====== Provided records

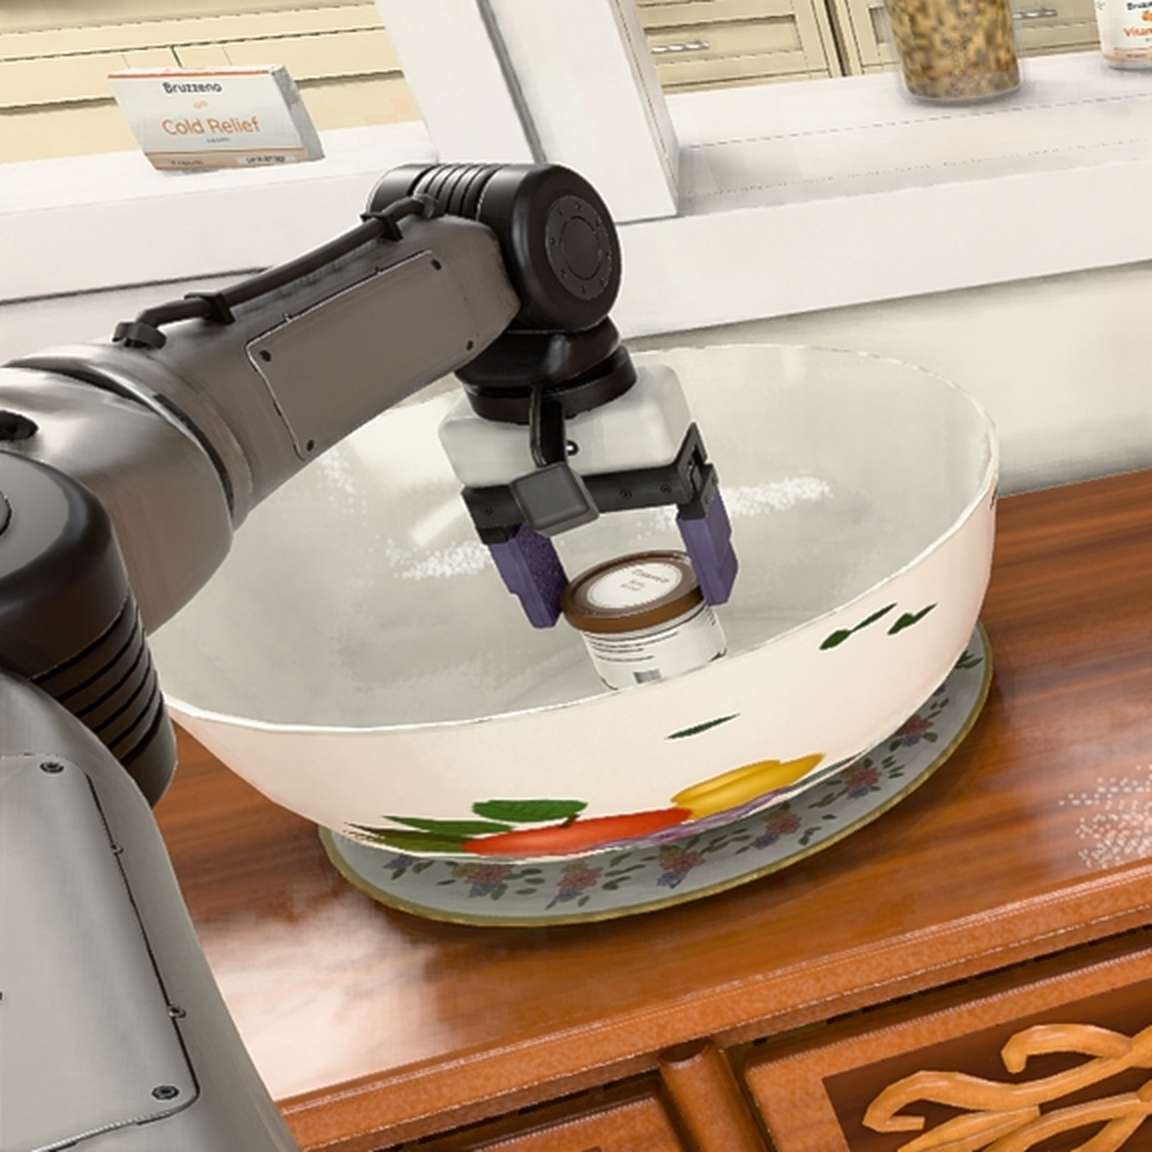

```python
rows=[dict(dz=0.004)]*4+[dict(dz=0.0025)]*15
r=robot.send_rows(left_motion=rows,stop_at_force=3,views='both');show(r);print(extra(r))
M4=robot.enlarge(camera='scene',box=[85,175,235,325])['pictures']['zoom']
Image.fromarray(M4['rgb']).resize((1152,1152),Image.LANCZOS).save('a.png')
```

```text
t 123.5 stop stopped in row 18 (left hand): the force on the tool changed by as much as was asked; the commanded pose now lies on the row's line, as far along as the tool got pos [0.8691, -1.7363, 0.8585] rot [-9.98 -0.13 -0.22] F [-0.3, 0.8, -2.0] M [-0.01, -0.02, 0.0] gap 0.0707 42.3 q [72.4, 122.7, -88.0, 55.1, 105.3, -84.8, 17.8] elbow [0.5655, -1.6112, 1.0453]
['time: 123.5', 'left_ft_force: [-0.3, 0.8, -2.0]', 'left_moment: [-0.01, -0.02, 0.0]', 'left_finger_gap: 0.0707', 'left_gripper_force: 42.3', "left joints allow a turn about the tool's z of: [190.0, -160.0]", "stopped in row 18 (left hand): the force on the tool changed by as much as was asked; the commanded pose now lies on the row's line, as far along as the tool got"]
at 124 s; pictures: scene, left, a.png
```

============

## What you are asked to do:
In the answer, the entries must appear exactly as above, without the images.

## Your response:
```python
rows=[dict(dz=0.004)]*4+[dict(dz=0.0025)]*15
r=robot.send_rows(left_motion=rows,stop_at_force=3,views='both');show(r);print(extra(r))
M4=robot.enlarge(camera='scene',box=[85,175,235,325])['pictures']['zoom']
Image.fromarray(M4['rgb']).resize((1152,1152),Image.LANCZOS).save('a.png')
```

```text
t 123.5 stop stopped in row 18 (left hand): the force on the tool changed by as much as was asked; the commanded pose now lies on the row's line, as far along as the tool got pos [0.8691, -1.7363, 0.8585] rot [-9.98 -0.13 -0.22] F [-0.3, 0.8, -2.0] M [-0.01, -0.02, 0.0] gap 0.0707 42.3 q [72.4, 122.7, -88.0, 55.1, 105.3, -84.8, 17.8] elbow [0.5655, -1.6112, 1.0453]
['time: 123.5', 'left_ft_force: [-0.3, 0.8, -2.0]', 'left_moment: [-0.01, -0.02, 0.0]', 'left_finger_gap: 0.0707', 'left_gripper_force: 42.3', "left joints allow a turn about the tool's z of: [190.0, -160.0]", "stopped in row 18 (left hand): the force on the tool changed by as much as was asked; the commanded pose now lies on the row's line, as far along as the tool got"]
at 124 s; pictures: scene, left, a.png
```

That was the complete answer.